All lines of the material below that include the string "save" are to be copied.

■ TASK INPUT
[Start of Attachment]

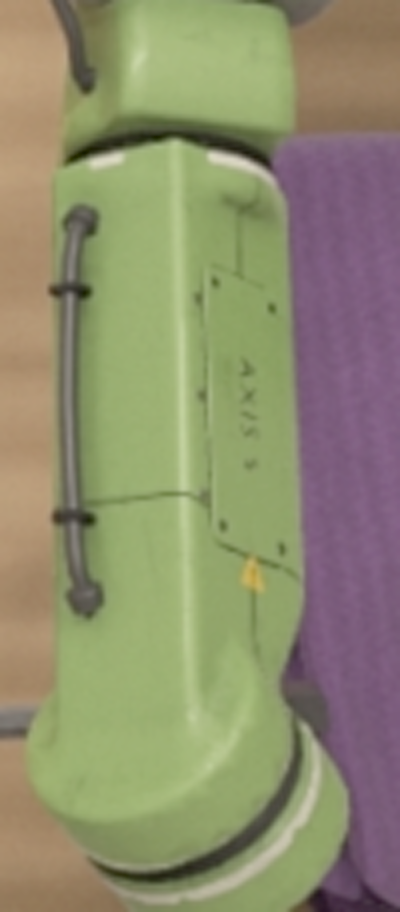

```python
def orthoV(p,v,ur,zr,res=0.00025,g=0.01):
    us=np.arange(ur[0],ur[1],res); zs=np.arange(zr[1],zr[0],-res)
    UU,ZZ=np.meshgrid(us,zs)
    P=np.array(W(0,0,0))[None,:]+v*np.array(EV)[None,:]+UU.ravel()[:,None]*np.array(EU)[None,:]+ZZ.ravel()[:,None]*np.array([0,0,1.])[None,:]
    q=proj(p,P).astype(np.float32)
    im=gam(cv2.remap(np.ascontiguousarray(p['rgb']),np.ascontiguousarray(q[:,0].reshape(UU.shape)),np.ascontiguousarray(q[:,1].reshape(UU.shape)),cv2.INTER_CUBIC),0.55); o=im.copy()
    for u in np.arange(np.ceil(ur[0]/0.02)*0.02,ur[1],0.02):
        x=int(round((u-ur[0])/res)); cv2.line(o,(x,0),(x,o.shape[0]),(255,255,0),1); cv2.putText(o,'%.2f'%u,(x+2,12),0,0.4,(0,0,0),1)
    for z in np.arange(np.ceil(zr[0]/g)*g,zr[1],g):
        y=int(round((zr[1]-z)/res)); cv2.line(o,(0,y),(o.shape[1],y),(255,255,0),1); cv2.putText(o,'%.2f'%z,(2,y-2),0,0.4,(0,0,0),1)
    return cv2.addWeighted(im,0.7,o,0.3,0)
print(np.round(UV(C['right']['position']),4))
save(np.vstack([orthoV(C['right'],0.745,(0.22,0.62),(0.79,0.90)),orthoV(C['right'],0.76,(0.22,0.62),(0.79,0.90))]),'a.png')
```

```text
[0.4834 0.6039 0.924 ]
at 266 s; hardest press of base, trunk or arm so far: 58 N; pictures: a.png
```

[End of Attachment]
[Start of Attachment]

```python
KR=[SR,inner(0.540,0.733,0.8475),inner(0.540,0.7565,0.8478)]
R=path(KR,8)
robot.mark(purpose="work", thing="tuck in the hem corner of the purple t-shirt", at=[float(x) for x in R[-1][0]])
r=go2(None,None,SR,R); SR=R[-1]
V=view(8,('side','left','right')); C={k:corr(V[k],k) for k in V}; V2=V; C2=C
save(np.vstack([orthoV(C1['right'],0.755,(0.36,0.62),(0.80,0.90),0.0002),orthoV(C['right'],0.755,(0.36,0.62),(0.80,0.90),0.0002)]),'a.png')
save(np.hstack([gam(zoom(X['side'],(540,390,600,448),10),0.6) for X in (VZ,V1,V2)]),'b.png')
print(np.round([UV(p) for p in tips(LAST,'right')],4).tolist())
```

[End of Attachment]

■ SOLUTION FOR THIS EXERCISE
save(np.vstack([orthoV(C['right'],0.745,(0.22,0.62),(0.79,0.90)),orthoV(C['right'],0.76,(0.22,0.62),(0.79,0.90))]),'a.png')
save(np.vstack([orthoV(C1['right'],0.755,(0.36,0.62),(0.80,0.90),0.0002),orthoV(C['right'],0.755,(0.36,0.62),(0.80,0.90),0.0002)]),'a.png')
save(np.hstack([gam(zoom(X['side'],(540,390,600,448),10),0.6) for X in (VZ,V1,V2)]),'b.png')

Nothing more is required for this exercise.